Memutus Budaya Kekerasan Lewat Pendidikan Perdamaian

JAKARTA,PGI.OR.ID-Kaprodi Magister PAK UKI Pdt. Dr. Djoys A. Rantung, MTh mengatakan pendidikan perdamaian menjadi sangat penting di era sekarang ini karena kekerasan telah menjadi ethos, atau bisa dikatakan kekerasan sudah membudaya. Di mana masih ada sistim denominasi, maka di sana akan ada kekerasan yang dipraktikkan oleh kekuatan dominan dalam masyarakat.

“Tetapi sebaliknya, akan muncul resistensi di pihak yang didominasi dan kadang resistensinya juga mengambil bentuk dengan kekerasan,” tandas Pdt. Djoys dalam webinar bertajuk PAK Dalam Masyarakat Majemuk Hubungan Intereligius Menghadirkan Perdamaian, yang dilaksanakan oleh Program Studi Magister PAK UKI, Jakarta, pada Sabtu (30/1).

Menurutnya, suatu ethos yang telah membudaya hanya dapat diatasi dengan counter culture (budaya tanding). Ethos/budaya kekerasan tak bisa diselesaikan dengan kekerasan juga. Hal ini hanya kan menciptakan lingkaran kekerasan juga. Maka cara yang efektif untuk menghentikannya adalah melalui pendidikan perdamaian.

“Menjadi pertanyaan mengapakah kekerasan yang merupakan sisi yang bertentangan dengan damai selalu ada di sisi kita? Kemungkinan persoalannya, dalam mendapatkan damai bagi dirinya, sering orang mengorbankan damai orang lain. Padahal damai yang sejati ada dalam kebersamaan,” tandasnya.

Pendidikan perdamaian, lanjut Pdt. Djoys, adalah tugas semua pihak, seperti pemerintah, masyarakat, komunitas agama, dan juga gereja. Tugas pendidikan perdamaian adalah bagian integral dari tugas Pendidikan Agama Kristen (PAK), dan pendamaian menjadi isu tetap PAK kapanpun dan dimanapun.

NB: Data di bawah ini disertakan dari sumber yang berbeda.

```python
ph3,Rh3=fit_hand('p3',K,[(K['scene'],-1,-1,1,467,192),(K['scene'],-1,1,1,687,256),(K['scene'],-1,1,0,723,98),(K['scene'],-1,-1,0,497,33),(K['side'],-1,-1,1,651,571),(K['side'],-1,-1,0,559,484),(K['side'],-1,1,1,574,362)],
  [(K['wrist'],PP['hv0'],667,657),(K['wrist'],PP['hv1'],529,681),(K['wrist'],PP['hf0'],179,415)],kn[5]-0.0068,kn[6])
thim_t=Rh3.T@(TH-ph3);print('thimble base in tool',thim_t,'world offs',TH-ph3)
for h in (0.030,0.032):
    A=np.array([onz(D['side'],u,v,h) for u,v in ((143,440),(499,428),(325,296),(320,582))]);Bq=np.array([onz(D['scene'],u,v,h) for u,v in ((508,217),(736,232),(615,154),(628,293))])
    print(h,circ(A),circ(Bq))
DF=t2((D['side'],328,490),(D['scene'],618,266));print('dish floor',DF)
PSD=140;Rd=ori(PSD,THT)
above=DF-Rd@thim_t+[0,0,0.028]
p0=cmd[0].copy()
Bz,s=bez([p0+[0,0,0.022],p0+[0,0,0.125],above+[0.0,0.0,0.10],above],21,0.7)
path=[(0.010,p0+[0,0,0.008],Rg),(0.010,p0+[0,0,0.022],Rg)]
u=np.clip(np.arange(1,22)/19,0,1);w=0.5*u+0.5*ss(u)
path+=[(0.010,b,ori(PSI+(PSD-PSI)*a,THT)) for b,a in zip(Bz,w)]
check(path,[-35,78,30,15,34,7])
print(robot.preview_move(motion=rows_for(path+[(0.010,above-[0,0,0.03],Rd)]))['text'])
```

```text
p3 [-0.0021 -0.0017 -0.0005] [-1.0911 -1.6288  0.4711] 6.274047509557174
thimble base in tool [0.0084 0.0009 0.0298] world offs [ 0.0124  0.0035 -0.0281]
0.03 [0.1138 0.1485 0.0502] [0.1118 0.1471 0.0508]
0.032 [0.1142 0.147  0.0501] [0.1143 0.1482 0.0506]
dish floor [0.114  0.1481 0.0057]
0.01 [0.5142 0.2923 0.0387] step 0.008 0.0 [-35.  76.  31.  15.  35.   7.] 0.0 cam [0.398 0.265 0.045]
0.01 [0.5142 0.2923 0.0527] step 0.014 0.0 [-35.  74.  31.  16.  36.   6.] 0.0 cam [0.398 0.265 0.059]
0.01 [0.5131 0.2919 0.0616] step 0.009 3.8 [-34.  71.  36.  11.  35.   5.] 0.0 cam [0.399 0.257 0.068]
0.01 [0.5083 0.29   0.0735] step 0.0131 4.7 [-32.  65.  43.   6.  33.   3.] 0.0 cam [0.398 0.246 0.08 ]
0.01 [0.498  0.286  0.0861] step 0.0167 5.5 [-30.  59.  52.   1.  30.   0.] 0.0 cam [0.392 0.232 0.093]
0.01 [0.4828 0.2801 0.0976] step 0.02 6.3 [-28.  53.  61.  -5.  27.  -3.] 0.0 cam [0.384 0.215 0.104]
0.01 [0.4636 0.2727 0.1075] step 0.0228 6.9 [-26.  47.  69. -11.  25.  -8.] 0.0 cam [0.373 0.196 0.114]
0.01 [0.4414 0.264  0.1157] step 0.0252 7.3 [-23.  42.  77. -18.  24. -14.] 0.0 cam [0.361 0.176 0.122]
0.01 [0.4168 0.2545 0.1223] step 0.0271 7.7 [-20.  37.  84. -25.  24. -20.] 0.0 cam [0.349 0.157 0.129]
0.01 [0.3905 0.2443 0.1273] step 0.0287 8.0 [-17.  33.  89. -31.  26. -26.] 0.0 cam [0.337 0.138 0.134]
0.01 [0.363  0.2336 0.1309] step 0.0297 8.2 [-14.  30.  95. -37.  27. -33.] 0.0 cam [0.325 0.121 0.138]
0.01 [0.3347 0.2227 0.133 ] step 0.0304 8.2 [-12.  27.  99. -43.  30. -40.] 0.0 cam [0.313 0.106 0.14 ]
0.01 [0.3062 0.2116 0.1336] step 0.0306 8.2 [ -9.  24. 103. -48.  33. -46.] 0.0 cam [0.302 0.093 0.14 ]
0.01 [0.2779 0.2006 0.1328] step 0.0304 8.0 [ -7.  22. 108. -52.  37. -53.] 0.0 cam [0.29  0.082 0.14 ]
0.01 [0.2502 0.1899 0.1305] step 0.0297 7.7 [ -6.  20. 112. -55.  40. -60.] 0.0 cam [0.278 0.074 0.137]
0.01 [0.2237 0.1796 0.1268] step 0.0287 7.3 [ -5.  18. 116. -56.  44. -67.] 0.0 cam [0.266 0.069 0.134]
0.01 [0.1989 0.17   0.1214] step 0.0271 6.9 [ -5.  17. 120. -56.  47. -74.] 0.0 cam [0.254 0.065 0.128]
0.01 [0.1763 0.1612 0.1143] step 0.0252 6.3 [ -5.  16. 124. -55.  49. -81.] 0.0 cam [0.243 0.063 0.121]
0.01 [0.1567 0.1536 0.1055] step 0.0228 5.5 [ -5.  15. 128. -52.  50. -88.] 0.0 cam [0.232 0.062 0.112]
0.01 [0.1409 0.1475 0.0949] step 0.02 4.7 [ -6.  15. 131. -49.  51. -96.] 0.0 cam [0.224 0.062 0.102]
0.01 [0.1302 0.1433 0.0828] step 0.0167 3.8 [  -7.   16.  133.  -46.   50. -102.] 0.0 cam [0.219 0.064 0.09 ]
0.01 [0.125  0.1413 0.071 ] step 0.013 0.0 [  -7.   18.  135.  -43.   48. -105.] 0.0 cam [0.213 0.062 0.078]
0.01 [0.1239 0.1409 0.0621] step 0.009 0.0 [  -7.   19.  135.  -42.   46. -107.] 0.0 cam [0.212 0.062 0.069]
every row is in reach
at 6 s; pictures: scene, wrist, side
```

Sementara itu, Kordinator Jaringan Islam Anti Diskriminasi (JIAD) Aan Anshori dalam paparannya mengungkapkan, pendidikan perdamaian tidak bisa hanya melalui mimbar, namun harus dikonkritkan, karena hasil survei menunjukkan bahwa pemikiran radikal dan anti toleran semakin tinggi.

Aan mengutip survei yang dilakukan oleh Wahid Foundation pada 2016, yang diantaranya menunjukkan bahwa 59,9% Muslim memiliki kelompok yang dibenci (nonmuslim, kelompok Tionghoa, komunis, LGBT, dan lainnya). Dari 59,9% itu, sebanyak 92,2% tak setuju bila anggota kelompok yang mereka benci menjadi pejabat pemerintah di Indonesia. Bahkan, sebanyak 82,4%nya bahkan tak rela anggota kelompok yang dibenci itu menjadi tetangga mereka.

“Sebab itu, yang kita perlukan adalah kerja-kerja perdamaian dan toleransi. Kita tidak bisa mengutuk kegelapan, tetapi lebih baik menyalakan lilin untuk menerangi kegelapan. Yang penting juga harus ada keteladanan,” tandasnya.

Pembicara lain, Juan Nalle, STh, pada kesempatan itu melihat, bahwa perdamaian harus diusahakan terlebih di Indonesia yang majemuk. Dan, orang yang memiliki sikap religiusitas tinggi akan melihat kemajemukan dan pluralitas sebagai variasi warna yang indah. Sebab itu, religiusitas adalah sesuatu yang penting untuk diupayakan. Kebalikan dari religiusitas adalah sikap pembangkangan, tidak berlaku adil, melakukan pembakaran rumah ibadah, tidak mementingkan persatuan, dan mengambil hak-hak masyarakat untuk kepentingan diri sendiri.

Menyikapi situasi ini, menurut Juan, masyarakat Indonesia dengan pemikiran yang jernih harus mampu memberikan solusi. Demikian juga lembaga-lembaga keagamaan harus bersatu menyatakan sikap yang sama, yang mementingkan persatuan dan kesatuan bangsa untuk menghindari perpecahan, dan sebaliknya mewujudkan perdamaian.